The primary task of pastors is to preach Jesus. It’s a simple calling. But once we understand that preaching Jesus means preaching on everything that he commands us to obey (Matt. 28:20), preaching Jesus will bring us headlong into confronting the culture’s many counterfeit gospels.
The Apostle Paul, in giving his protogé Titus instructions for choosing Elders for the young church on the debauched island of Crete, writes, “He (the Elder or Overseer) must hold firm to the trustworthy word as taught, so that he may be able to give instruction in sound doctrine AND also rebuke those who contradict it” (Titus 1:9). Paul believed the preachers of the Cretan Church (and all preachers who follow the New Testament example) should preach both affirmations and denials. Sadly, our sinful hearts need more than the open statement of the truth; we also need the open exposure of theological and moral error.
That brings us to something called the Equality Act. The moral errors contained within the Equality Act contradict sound doctrine and need a solid and firm biblical rebuke. It contains within its pages a counter-gospel that defines liberation at odds with God’s created order. The Equality Act, which passed the house Friday, is legislation that “would reopen the Civil Rights Act of 1964 to redefine ‘sex’ to include ‘sexual orientation and gender identity’ as a federally protected classes.” If this bill were to become law the effect would be to “curtail religious freedom protections, hinder the work of healthcare professionals and faith-based hospitals, undermine civil rights protections for women and girls, and ultimately steamroll the consciences of millions of Americans.”

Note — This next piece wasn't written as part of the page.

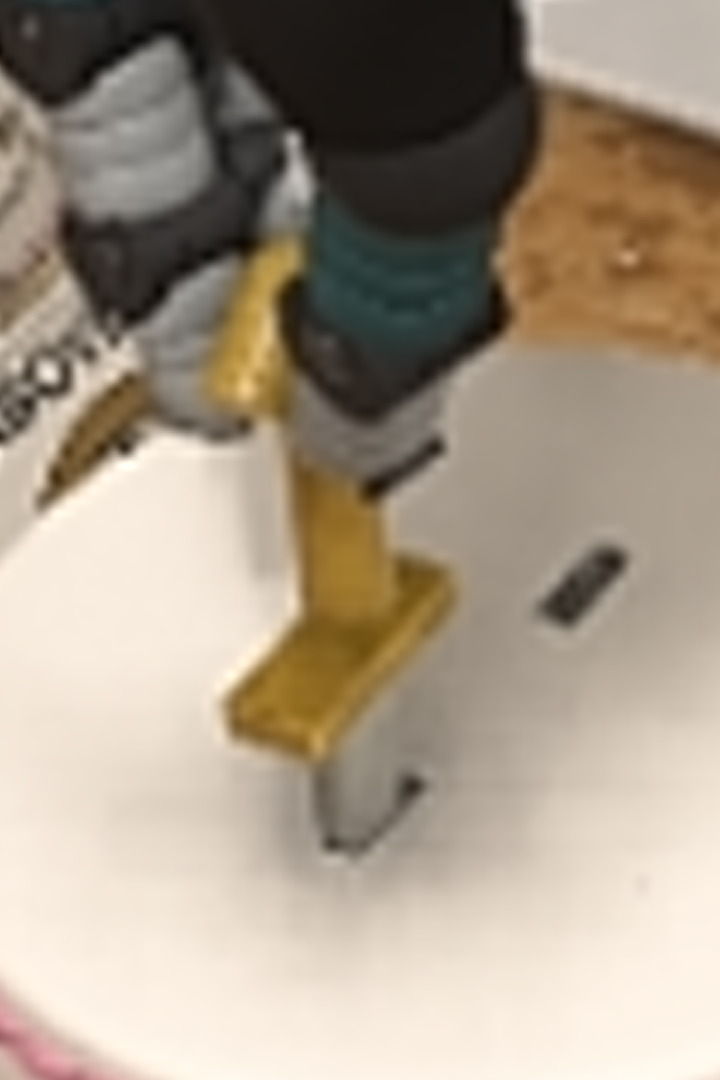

Preachers who follow Jesus’s pattern for ministry will want to lift their voices in opposition to such legislation—not because we are called to get “political” in the sense of everyday punditry, but because the Equality Act denies the biblical truth that people were created in two, distinct God-given genders and created for one another in their sexual complementarity. It denies the sinfulness of so much sexual perversion and calls what the Bible says is lawless, lawful.
The Equality Act encourages our courts and our entire culture to approve of sins for which the wrath of God is coming upon the world. By calling evil good, it blinds us to our need for the cross to redeem us from our sexual sin (not to mention the sin of lying about some of the most obvious truths in the world). By steamrolling Christian consciences, this act is likely to stifle the peaceful and quiet lives that God desires for Christians to live as they give their loving witness to the gospel (1 Tim. 2:2).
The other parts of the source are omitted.